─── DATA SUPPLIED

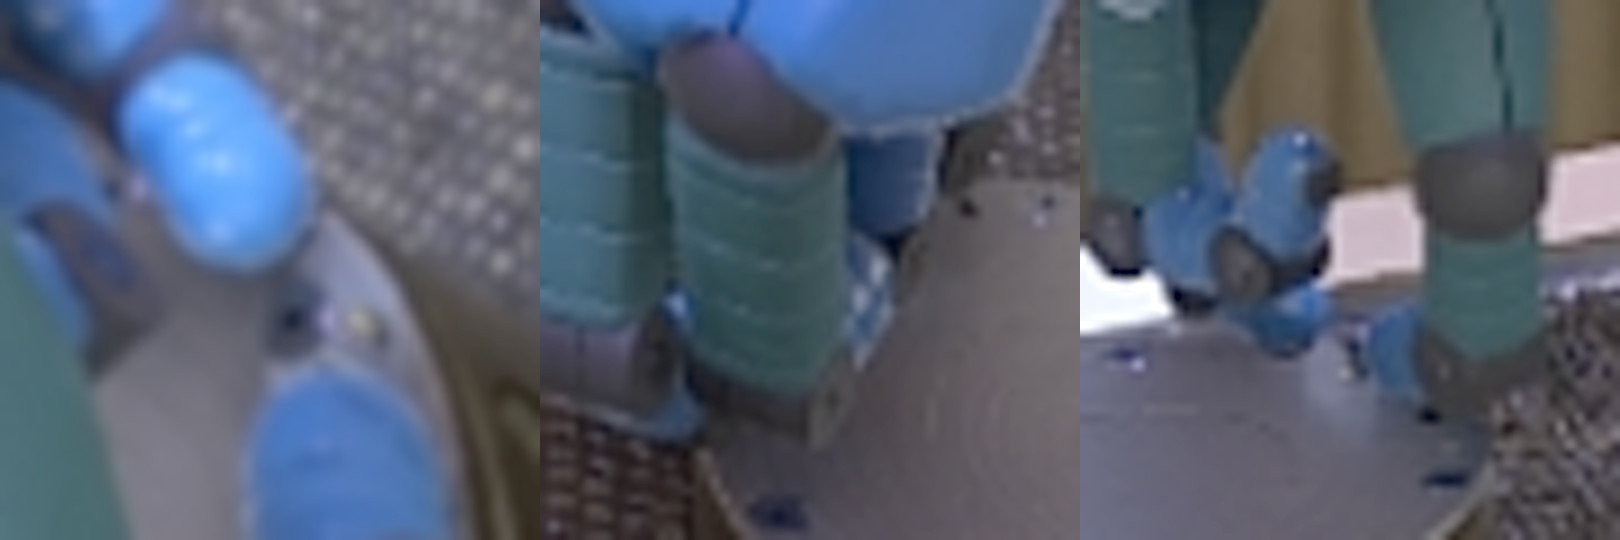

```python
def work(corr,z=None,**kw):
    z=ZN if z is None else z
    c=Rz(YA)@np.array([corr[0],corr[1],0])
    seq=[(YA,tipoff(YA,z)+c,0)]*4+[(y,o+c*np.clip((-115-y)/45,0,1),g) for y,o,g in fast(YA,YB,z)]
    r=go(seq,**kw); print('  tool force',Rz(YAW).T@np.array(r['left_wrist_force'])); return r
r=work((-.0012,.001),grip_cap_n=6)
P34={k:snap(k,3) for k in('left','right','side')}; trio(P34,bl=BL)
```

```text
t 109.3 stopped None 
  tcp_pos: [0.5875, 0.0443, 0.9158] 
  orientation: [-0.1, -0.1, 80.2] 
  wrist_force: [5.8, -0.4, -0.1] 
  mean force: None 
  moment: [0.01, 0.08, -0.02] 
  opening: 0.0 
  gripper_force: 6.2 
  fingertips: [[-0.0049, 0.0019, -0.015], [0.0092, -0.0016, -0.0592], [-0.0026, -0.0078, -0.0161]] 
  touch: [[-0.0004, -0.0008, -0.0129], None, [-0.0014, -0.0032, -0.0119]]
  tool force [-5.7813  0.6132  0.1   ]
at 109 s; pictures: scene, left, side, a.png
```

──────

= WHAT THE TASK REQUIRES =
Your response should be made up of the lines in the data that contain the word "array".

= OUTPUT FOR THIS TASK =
    c=Rz(YA)@np.array([corr[0],corr[1],0])
    r=go(seq,**kw); print('  tool force',Rz(YAW).T@np.array(r['left_wrist_force'])); return r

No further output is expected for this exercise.